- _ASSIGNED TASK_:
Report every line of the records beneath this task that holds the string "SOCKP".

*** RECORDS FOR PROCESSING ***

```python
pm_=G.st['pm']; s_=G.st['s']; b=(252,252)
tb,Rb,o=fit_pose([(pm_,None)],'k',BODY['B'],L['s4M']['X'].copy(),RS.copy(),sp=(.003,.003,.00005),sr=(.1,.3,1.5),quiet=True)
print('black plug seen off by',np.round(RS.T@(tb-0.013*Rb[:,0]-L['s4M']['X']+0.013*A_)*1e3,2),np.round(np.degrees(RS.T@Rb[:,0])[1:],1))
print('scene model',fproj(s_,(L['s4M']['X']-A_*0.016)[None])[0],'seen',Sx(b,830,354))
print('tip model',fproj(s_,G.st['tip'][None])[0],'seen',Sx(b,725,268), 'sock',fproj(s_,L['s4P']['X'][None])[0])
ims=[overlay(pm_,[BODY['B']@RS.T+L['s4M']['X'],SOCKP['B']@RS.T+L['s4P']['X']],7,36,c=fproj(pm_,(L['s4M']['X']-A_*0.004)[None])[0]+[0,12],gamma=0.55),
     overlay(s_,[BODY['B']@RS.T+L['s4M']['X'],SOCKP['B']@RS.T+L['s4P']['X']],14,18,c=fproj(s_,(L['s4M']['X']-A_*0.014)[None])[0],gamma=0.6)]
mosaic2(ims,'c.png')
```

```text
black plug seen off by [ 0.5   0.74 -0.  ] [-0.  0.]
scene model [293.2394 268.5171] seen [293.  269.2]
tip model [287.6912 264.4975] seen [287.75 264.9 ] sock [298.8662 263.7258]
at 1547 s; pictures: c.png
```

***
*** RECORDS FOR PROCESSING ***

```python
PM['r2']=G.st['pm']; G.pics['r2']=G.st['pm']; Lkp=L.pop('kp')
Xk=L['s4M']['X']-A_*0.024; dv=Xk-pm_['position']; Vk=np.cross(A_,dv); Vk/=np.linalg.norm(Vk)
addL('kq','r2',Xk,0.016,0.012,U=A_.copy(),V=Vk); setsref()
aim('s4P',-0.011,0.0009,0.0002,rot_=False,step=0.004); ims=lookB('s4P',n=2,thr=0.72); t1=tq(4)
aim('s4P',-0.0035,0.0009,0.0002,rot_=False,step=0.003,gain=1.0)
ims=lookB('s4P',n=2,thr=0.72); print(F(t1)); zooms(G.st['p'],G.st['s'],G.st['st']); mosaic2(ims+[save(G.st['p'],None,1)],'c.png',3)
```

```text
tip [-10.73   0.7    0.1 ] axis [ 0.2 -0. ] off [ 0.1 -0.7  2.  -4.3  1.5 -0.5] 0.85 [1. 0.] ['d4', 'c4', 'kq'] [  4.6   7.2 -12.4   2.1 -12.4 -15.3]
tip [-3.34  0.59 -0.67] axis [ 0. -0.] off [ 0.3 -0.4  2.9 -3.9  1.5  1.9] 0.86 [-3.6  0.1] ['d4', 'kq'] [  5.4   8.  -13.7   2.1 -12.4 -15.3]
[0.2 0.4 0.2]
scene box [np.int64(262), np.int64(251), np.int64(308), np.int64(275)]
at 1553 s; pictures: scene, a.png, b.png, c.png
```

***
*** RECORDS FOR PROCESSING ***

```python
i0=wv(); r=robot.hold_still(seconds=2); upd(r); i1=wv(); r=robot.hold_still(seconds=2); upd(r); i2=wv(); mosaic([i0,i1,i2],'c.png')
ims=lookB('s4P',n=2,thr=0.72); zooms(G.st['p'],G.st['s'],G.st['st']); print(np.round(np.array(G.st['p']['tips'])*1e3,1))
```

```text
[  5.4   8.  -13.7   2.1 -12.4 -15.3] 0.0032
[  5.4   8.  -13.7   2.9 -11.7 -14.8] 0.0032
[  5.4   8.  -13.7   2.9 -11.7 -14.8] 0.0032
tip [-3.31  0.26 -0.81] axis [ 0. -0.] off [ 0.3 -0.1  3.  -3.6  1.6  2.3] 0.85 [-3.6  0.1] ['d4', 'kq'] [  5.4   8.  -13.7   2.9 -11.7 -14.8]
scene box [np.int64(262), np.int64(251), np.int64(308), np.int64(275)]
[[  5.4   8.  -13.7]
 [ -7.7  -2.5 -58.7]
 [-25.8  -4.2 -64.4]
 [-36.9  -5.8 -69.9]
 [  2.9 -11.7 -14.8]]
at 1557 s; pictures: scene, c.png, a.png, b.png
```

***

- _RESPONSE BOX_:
ims=[overlay(pm_,[BODY['B']@RS.T+L['s4M']['X'],SOCKP['B']@RS.T+L['s4P']['X']],7,36,c=fproj(pm_,(L['s4M']['X']-A_*0.004)[None])[0]+[0,12],gamma=0.55),
     overlay(s_,[BODY['B']@RS.T+L['s4M']['X'],SOCKP['B']@RS.T+L['s4P']['X']],14,18,c=fproj(s_,(L['s4M']['X']-A_*0.014)[None])[0],gamma=0.6)]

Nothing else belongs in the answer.